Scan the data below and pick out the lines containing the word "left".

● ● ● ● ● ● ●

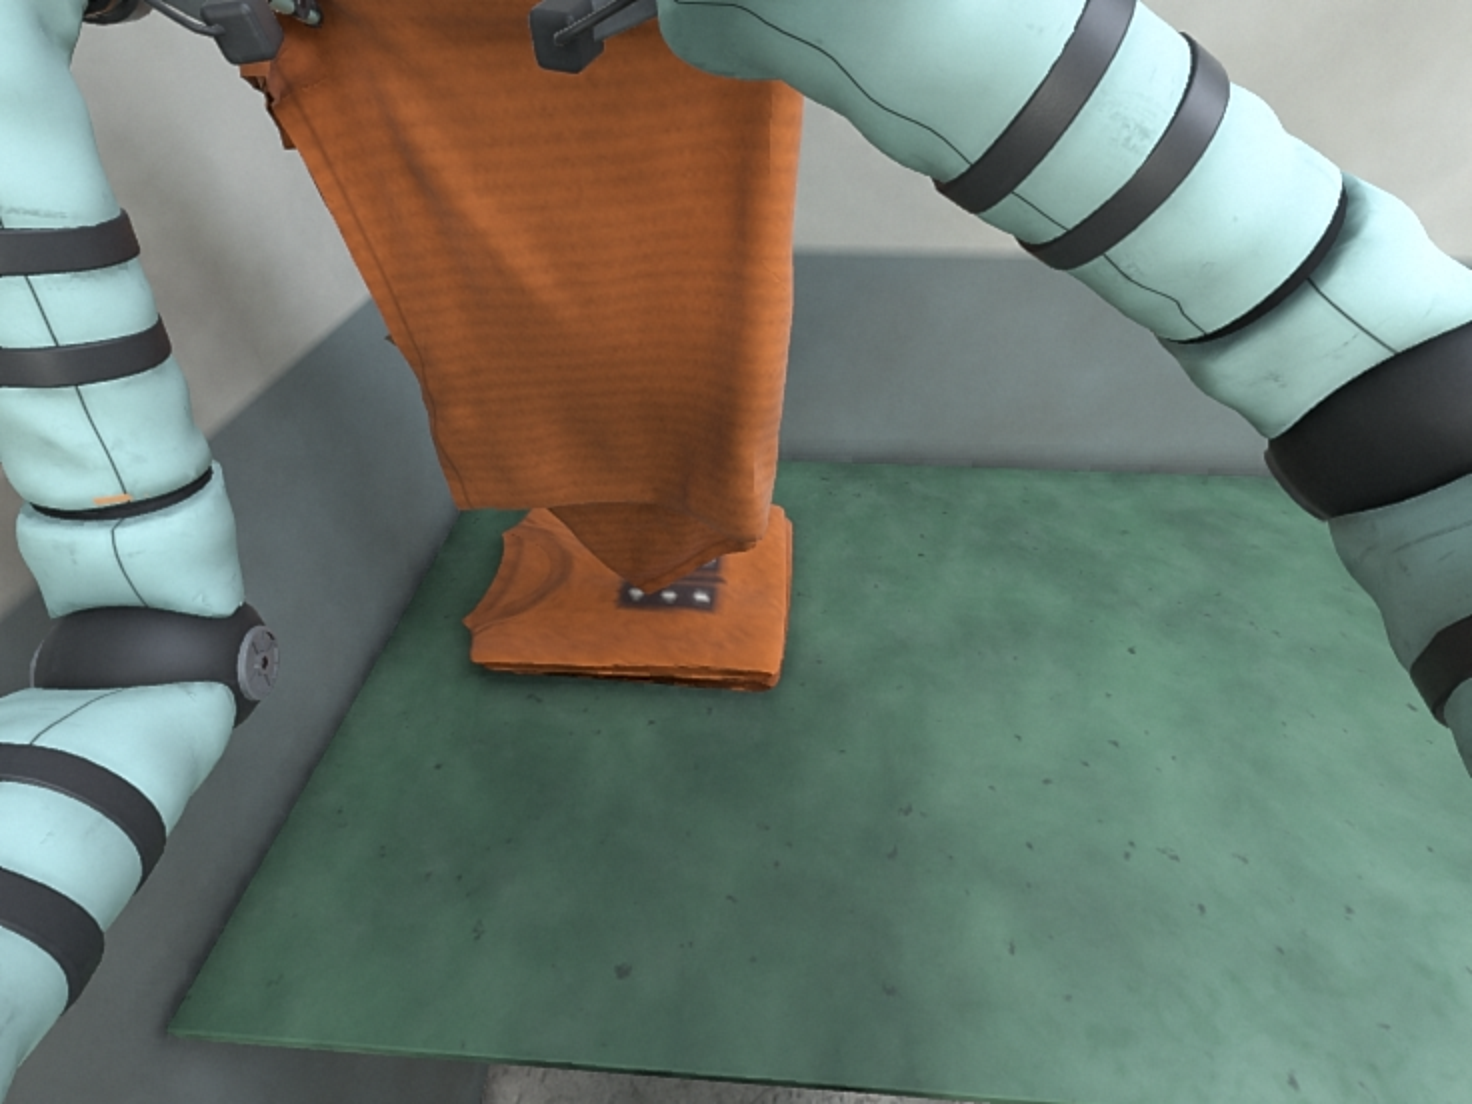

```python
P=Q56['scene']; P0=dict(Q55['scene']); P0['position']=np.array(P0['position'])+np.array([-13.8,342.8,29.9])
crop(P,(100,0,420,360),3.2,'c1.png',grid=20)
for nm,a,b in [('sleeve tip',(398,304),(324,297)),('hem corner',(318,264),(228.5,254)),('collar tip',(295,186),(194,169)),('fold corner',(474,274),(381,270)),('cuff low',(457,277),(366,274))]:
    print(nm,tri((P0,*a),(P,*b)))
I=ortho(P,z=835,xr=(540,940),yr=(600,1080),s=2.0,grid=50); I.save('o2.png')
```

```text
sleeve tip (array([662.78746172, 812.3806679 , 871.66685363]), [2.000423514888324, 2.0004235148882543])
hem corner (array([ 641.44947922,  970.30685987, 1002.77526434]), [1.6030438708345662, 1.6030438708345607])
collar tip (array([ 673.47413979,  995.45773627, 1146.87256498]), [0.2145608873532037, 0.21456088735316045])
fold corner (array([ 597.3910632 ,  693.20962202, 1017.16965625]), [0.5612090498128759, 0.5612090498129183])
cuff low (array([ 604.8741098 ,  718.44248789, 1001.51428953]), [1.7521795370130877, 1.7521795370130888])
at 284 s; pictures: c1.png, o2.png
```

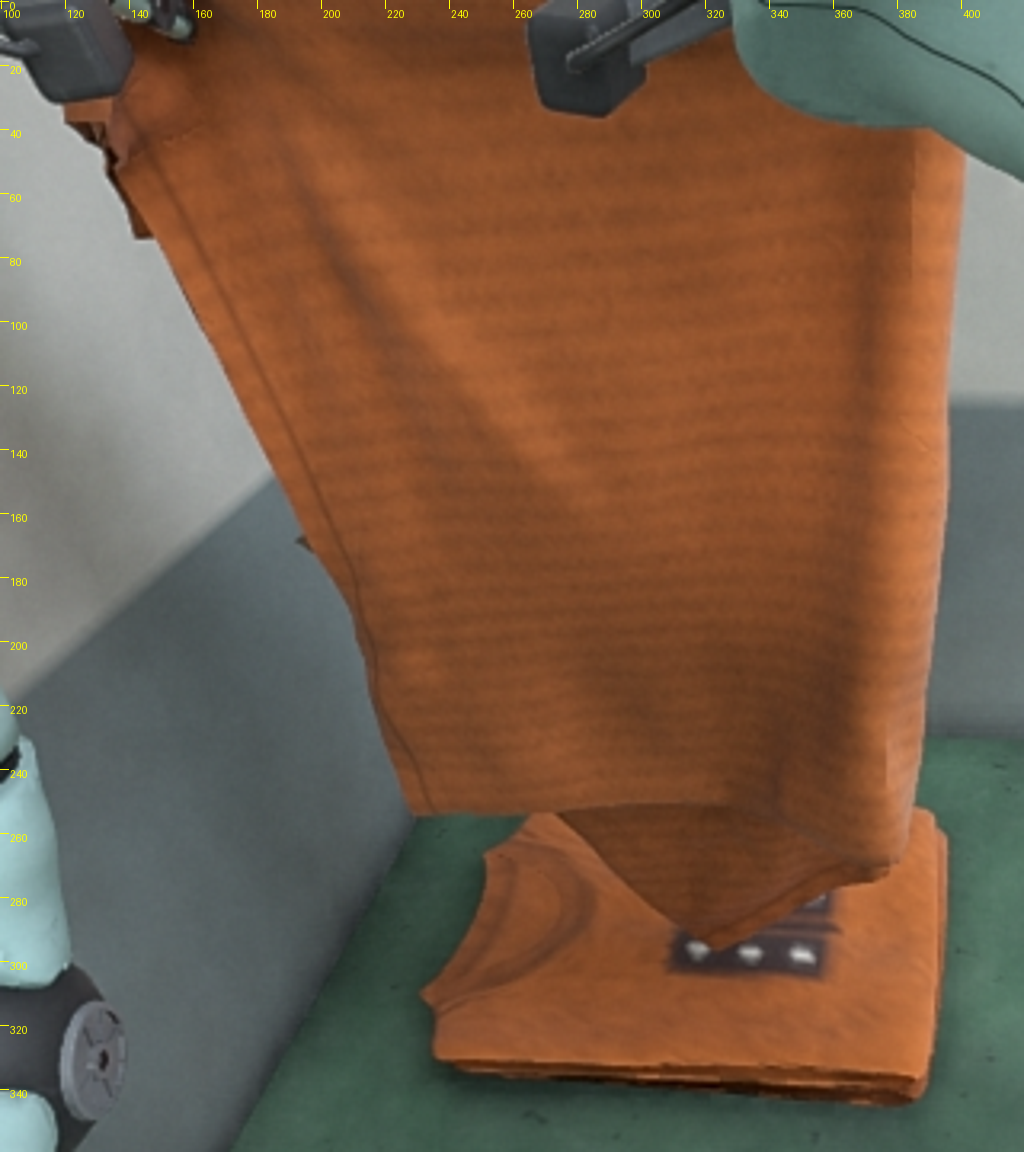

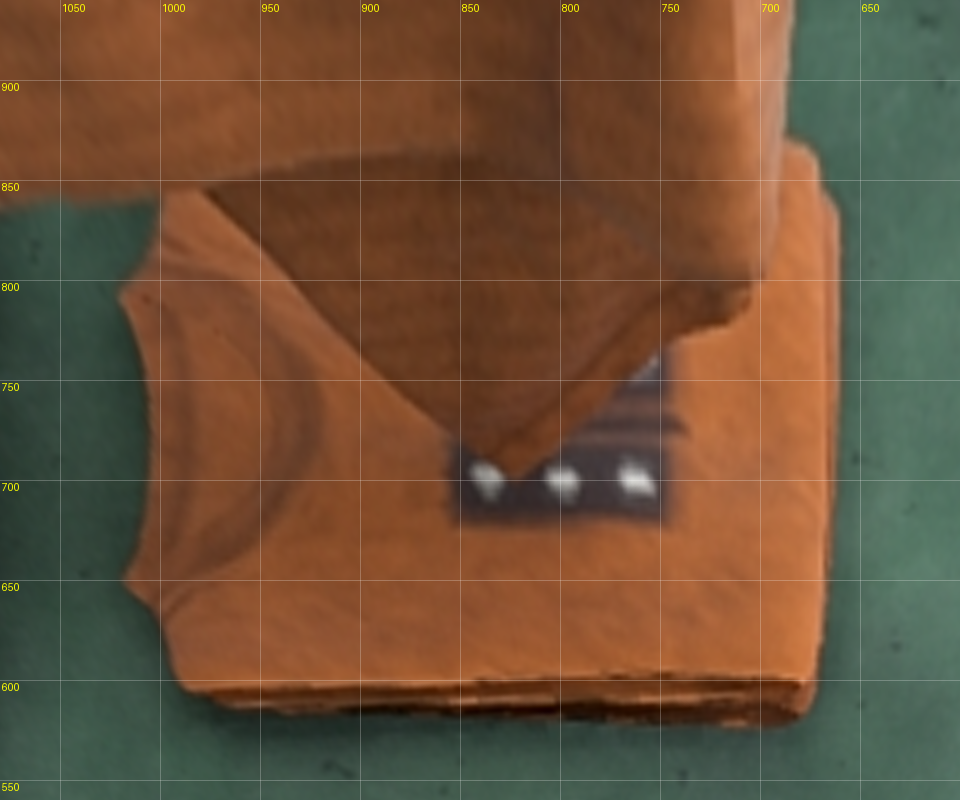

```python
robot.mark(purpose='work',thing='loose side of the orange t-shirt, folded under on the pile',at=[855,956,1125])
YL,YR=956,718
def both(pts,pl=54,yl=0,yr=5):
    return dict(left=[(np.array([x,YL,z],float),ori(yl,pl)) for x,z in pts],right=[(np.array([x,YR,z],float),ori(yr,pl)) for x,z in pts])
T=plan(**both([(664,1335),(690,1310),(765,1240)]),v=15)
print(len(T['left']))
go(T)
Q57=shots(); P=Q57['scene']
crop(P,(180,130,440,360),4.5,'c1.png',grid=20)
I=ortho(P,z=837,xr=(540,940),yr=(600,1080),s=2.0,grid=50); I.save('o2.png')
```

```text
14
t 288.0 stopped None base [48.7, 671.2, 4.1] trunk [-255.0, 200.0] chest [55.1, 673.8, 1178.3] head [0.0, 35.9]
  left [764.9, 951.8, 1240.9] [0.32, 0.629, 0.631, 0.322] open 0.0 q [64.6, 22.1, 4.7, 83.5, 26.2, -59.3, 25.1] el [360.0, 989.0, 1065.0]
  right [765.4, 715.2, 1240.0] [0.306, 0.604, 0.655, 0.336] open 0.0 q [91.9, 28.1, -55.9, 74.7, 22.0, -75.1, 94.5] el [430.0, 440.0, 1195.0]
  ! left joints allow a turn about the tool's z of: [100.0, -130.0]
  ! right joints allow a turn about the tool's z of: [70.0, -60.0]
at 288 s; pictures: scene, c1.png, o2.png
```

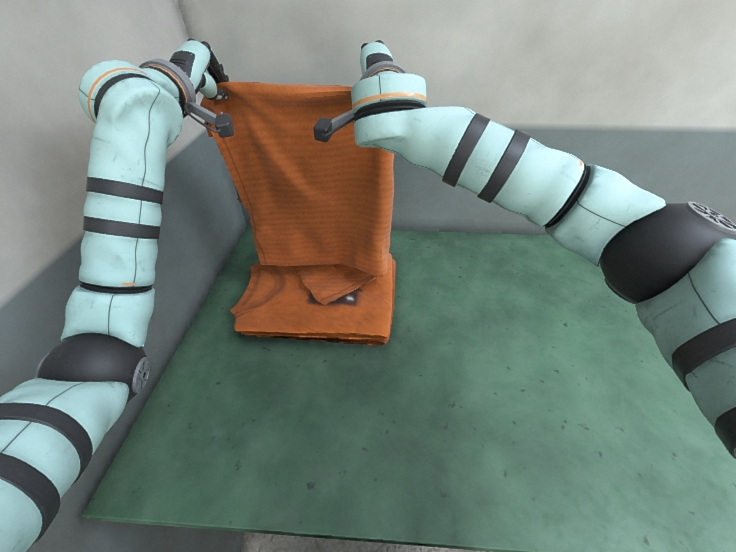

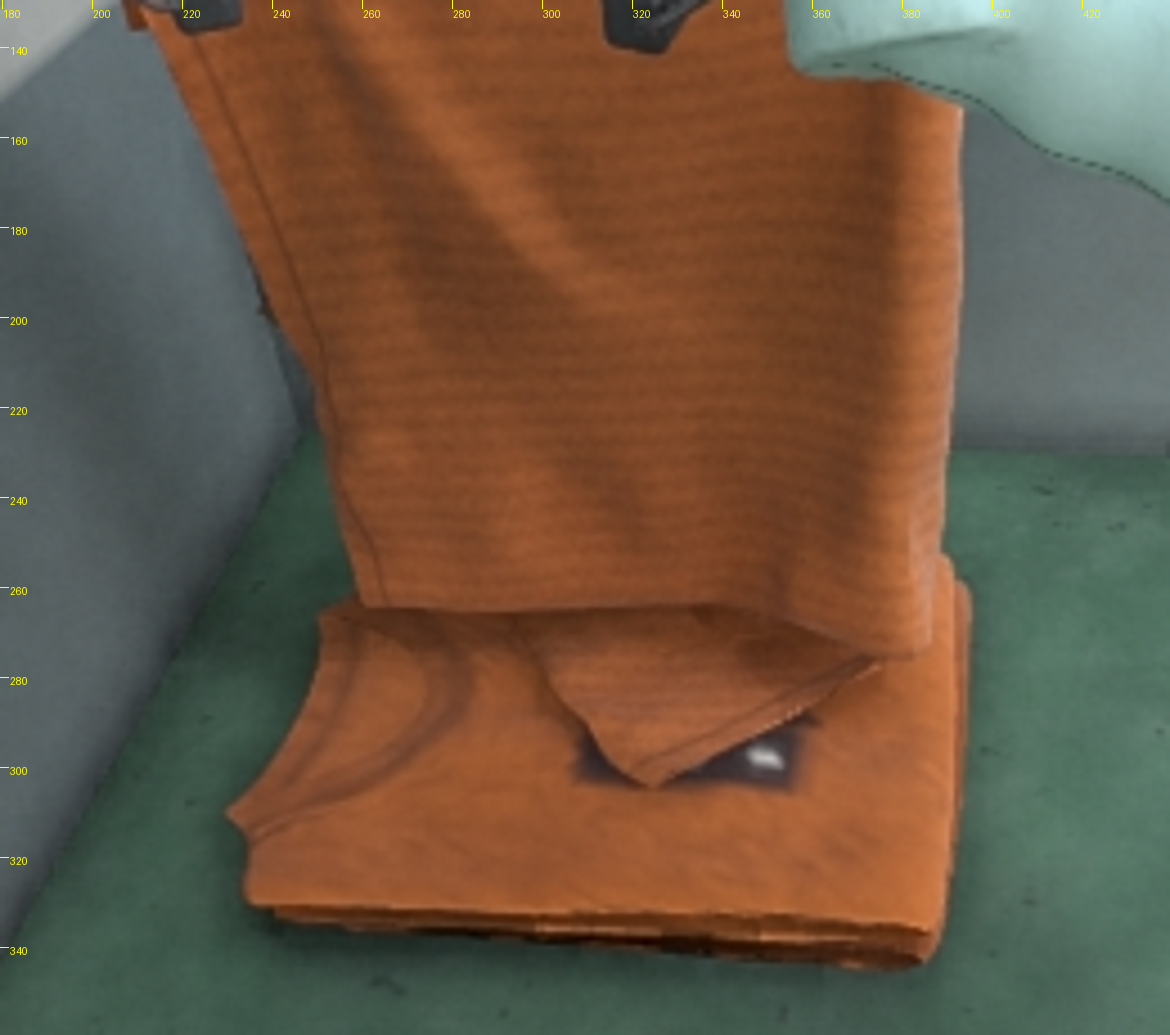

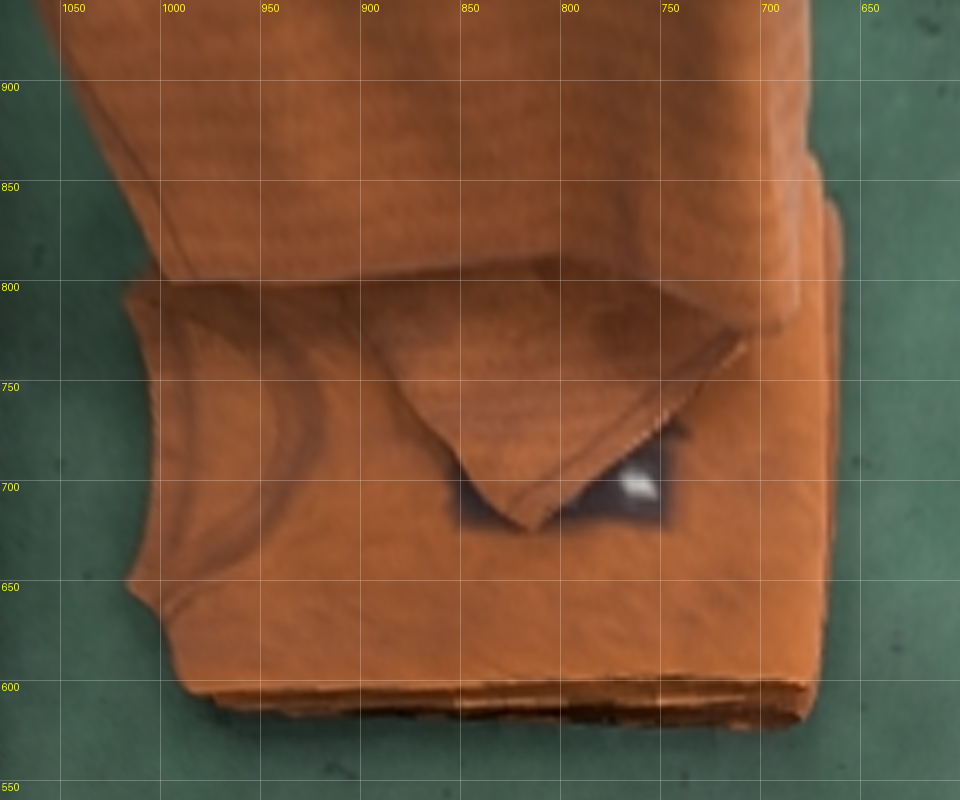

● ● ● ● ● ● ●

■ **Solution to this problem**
    return dict(left=[(np.array([x,YL,z],float),ori(yl,pl)) for x,z in pts],right=[(np.array([x,YR,z],float),ori(yr,pl)) for x,z in pts])
print(len(T['left']))
  left [764.9, 951.8, 1240.9] [0.32, 0.629, 0.631, 0.322] open 0.0 q [64.6, 22.1, 4.7, 83.5, 26.2, -59.3, 25.1] el [360.0, 989.0, 1065.0]
  ! left joints allow a turn about the tool's z of: [100.0, -130.0]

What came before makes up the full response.